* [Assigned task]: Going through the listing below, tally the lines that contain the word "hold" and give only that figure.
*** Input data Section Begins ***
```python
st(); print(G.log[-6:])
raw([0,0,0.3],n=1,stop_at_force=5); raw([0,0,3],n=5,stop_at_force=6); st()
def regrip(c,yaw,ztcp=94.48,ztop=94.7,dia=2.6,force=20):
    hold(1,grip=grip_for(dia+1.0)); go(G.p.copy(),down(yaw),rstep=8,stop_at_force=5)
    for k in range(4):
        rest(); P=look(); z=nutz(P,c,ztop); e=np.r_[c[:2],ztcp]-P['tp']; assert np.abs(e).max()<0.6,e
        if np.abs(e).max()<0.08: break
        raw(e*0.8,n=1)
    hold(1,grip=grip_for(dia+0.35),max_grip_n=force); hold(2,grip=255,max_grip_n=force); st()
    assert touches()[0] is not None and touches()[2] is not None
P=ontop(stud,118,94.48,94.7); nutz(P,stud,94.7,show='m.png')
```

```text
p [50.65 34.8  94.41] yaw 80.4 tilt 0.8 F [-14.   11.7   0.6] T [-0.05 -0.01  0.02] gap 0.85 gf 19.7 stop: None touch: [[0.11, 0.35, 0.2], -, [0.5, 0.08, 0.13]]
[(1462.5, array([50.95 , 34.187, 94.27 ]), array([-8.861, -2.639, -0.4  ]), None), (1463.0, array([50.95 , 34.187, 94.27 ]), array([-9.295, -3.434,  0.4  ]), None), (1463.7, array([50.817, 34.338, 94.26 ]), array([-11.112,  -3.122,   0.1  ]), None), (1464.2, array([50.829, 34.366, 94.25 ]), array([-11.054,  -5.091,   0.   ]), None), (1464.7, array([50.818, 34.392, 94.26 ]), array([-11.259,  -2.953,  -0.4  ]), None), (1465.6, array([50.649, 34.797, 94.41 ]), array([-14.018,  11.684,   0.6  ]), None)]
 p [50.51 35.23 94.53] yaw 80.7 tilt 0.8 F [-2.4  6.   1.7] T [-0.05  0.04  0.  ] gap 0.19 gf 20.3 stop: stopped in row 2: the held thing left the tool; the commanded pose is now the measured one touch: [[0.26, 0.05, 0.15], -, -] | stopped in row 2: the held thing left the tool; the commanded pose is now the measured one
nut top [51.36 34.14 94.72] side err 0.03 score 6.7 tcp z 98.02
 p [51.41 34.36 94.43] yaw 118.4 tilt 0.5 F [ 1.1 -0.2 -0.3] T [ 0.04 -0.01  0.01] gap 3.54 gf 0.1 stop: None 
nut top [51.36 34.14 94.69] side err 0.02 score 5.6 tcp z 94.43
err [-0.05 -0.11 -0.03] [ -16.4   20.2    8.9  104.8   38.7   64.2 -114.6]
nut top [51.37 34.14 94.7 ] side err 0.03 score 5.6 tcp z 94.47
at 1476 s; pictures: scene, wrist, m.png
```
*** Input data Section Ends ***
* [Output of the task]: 2